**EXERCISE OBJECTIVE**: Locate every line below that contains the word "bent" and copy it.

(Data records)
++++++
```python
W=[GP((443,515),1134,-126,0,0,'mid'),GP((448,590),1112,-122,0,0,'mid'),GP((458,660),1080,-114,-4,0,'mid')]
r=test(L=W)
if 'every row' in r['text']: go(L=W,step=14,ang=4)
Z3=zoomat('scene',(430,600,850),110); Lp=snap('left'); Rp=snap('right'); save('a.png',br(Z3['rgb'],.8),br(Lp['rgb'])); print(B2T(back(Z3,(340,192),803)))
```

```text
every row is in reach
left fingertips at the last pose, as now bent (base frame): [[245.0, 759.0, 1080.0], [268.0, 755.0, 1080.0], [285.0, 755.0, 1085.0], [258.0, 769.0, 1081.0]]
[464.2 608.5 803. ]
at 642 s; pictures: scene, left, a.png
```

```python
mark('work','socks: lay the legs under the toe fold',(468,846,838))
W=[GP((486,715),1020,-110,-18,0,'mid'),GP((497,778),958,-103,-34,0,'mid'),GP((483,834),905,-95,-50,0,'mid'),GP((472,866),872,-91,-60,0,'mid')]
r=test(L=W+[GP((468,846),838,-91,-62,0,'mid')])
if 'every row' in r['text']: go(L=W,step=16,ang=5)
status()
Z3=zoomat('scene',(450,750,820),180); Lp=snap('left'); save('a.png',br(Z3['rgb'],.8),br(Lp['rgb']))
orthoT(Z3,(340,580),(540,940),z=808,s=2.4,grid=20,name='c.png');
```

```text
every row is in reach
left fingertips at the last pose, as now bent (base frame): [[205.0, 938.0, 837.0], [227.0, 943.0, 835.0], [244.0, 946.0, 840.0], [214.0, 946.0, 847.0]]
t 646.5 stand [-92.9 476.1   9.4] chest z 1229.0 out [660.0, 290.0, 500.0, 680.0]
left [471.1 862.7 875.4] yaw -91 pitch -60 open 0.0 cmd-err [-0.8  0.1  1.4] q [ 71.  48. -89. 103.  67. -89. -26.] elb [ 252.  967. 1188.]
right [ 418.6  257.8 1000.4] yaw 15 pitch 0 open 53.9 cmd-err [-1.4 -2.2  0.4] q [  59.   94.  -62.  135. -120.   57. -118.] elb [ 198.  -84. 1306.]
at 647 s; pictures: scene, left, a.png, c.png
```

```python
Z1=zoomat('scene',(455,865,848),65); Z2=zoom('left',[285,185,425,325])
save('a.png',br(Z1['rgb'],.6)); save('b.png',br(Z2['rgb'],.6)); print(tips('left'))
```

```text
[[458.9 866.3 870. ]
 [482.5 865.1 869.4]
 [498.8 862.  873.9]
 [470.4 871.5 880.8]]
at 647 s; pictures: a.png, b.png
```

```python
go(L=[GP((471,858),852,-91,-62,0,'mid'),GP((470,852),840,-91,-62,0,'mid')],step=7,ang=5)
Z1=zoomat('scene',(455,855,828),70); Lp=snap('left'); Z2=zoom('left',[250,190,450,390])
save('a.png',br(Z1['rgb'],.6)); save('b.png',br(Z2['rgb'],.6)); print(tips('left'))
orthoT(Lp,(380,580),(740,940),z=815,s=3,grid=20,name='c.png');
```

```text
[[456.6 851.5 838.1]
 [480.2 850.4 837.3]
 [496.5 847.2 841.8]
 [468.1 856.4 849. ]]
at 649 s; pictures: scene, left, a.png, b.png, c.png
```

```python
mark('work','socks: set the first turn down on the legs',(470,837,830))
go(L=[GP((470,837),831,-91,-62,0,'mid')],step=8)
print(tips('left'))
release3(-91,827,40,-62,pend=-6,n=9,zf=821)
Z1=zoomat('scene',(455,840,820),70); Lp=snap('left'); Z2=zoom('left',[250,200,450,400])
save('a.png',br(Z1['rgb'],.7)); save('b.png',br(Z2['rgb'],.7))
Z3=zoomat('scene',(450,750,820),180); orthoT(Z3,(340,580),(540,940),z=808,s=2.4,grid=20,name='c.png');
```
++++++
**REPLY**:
left fingertips at the last pose, as now bent (base frame): [[245.0, 759.0, 1080.0], [268.0, 755.0, 1080.0], [285.0, 755.0, 1085.0], [258.0, 769.0, 1081.0]]
left fingertips at the last pose, as now bent (base frame): [[205.0, 938.0, 837.0], [227.0, 943.0, 835.0], [244.0, 946.0, 840.0], [214.0, 946.0, 847.0]]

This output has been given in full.